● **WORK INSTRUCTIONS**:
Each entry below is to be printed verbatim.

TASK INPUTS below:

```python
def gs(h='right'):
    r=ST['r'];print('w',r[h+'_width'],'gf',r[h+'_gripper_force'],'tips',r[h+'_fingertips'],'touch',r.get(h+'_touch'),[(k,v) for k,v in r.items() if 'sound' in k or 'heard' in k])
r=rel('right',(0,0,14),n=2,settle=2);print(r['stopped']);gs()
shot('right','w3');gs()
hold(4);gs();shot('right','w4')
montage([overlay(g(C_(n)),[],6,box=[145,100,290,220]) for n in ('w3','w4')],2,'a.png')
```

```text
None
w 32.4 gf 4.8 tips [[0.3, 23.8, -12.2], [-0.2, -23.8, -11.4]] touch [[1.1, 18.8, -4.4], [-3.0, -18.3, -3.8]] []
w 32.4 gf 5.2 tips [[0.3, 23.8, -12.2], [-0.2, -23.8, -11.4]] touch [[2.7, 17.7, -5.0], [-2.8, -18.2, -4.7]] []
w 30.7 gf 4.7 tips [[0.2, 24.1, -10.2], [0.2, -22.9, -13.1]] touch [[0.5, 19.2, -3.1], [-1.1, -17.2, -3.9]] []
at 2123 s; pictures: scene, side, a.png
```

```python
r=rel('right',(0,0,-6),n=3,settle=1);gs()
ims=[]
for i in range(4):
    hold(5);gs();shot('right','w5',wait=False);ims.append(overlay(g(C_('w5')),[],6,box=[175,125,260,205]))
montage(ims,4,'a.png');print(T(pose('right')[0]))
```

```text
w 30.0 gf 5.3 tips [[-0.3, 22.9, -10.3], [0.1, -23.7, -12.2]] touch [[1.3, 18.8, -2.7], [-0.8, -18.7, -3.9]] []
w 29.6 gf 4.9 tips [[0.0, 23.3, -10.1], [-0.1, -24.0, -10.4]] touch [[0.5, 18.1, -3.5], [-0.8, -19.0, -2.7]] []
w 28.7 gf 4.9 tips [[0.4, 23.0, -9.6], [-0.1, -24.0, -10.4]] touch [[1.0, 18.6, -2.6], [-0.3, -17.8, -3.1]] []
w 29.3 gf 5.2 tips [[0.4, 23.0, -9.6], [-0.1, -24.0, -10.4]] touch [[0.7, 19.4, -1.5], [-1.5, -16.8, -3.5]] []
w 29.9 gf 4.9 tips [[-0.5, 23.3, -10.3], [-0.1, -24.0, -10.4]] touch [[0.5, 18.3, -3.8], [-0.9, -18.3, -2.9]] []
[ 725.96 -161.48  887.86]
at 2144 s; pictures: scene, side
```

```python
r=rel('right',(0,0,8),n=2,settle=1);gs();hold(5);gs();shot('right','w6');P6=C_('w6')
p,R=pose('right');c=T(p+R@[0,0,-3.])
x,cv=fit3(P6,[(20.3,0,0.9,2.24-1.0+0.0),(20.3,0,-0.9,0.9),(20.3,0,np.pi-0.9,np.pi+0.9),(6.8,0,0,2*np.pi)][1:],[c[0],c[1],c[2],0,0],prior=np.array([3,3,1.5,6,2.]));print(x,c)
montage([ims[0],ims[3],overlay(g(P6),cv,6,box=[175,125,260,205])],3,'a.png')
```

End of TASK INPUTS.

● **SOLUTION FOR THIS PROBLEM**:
```python
def gs(h='right'):
    r=ST['r'];print('w',r[h+'_width'],'gf',r[h+'_gripper_force'],'tips',r[h+'_fingertips'],'touch',r.get(h+'_touch'),[(k,v) for k,v in r.items() if 'sound' in k or 'heard' in k])
r=rel('right',(0,0,14),n=2,settle=2);print(r['stopped']);gs()
shot('right','w3');gs()
hold(4);gs();shot('right','w4')
montage([overlay(g(C_(n)),[],6,box=[145,100,290,220]) for n in ('w3','w4')],2,'a.png')
```

```text
None
w 32.4 gf 4.8 tips [[0.3, 23.8, -12.2], [-0.2, -23.8, -11.4]] touch [[1.1, 18.8, -4.4], [-3.0, -18.3, -3.8]] []
w 32.4 gf 5.2 tips [[0.3, 23.8, -12.2], [-0.2, -23.8, -11.4]] touch [[2.7, 17.7, -5.0], [-2.8, -18.2, -4.7]] []
w 30.7 gf 4.7 tips [[0.2, 24.1, -10.2], [0.2, -22.9, -13.1]] touch [[0.5, 19.2, -3.1], [-1.1, -17.2, -3.9]] []
at 2123 s; pictures: scene, side, a.png
```

```python
r=rel('right',(0,0,-6),n=3,settle=1);gs()
ims=[]
for i in range(4):
    hold(5);gs();shot('right','w5',wait=False);ims.append(overlay(g(C_('w5')),[],6,box=[175,125,260,205]))
montage(ims,4,'a.png');print(T(pose('right')[0]))
```

```text
w 30.0 gf 5.3 tips [[-0.3, 22.9, -10.3], [0.1, -23.7, -12.2]] touch [[1.3, 18.8, -2.7], [-0.8, -18.7, -3.9]] []
w 29.6 gf 4.9 tips [[0.0, 23.3, -10.1], [-0.1, -24.0, -10.4]] touch [[0.5, 18.1, -3.5], [-0.8, -19.0, -2.7]] []
w 28.7 gf 4.9 tips [[0.4, 23.0, -9.6], [-0.1, -24.0, -10.4]] touch [[1.0, 18.6, -2.6], [-0.3, -17.8, -3.1]] []
w 29.3 gf 5.2 tips [[0.4, 23.0, -9.6], [-0.1, -24.0, -10.4]] touch [[0.7, 19.4, -1.5], [-1.5, -16.8, -3.5]] []
w 29.9 gf 4.9 tips [[-0.5, 23.3, -10.3], [-0.1, -24.0, -10.4]] touch [[0.5, 18.3, -3.8], [-0.9, -18.3, -2.9]] []
[ 725.96 -161.48  887.86]
at 2144 s; pictures: scene, side
```

```python
r=rel('right',(0,0,8),n=2,settle=1);gs();hold(5);gs();shot('right','w6');P6=C_('w6')
p,R=pose('right');c=T(p+R@[0,0,-3.])
x,cv=fit3(P6,[(20.3,0,0.9,2.24-1.0+0.0),(20.3,0,-0.9,0.9),(20.3,0,np.pi-0.9,np.pi+0.9),(6.8,0,0,2*np.pi)][1:],[c[0],c[1],c[2],0,0],prior=np.array([3,3,1.5,6,2.]));print(x,c)
montage([ims[0],ims[3],overlay(g(P6),cv,6,box=[175,125,260,205])],3,'a.png')
```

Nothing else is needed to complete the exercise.